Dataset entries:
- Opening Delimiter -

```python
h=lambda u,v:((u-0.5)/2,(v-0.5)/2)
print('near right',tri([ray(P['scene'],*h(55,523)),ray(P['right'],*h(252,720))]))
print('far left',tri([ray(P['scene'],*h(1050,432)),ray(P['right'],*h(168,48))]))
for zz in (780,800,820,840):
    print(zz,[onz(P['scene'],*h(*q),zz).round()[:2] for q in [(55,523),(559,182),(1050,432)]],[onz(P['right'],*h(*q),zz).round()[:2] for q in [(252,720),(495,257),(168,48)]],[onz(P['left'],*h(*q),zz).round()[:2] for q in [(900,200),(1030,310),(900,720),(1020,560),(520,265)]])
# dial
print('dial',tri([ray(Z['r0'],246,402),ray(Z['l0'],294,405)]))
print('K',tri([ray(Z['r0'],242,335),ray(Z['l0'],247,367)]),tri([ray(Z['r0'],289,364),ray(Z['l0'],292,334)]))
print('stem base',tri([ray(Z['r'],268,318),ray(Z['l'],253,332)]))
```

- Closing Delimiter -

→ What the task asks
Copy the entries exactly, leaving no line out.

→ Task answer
```python
h=lambda u,v:((u-0.5)/2,(v-0.5)/2)
print('near right',tri([ray(P['scene'],*h(55,523)),ray(P['right'],*h(252,720))]))
print('far left',tri([ray(P['scene'],*h(1050,432)),ray(P['right'],*h(168,48))]))
for zz in (780,800,820,840):
    print(zz,[onz(P['scene'],*h(*q),zz).round()[:2] for q in [(55,523),(559,182),(1050,432)]],[onz(P['right'],*h(*q),zz).round()[:2] for q in [(252,720),(495,257),(168,48)]],[onz(P['left'],*h(*q),zz).round()[:2] for q in [(900,200),(1030,310),(900,720),(1020,560),(520,265)]])
# dial
print('dial',tri([ray(Z['r0'],246,402),ray(Z['l0'],294,405)]))
print('K',tri([ray(Z['r0'],242,335),ray(Z['l0'],247,367)]),tri([ray(Z['r0'],289,364),ray(Z['l0'],292,334)]))
print('stem base',tri([ray(Z['r'],268,318),ray(Z['l'],253,332)]))
```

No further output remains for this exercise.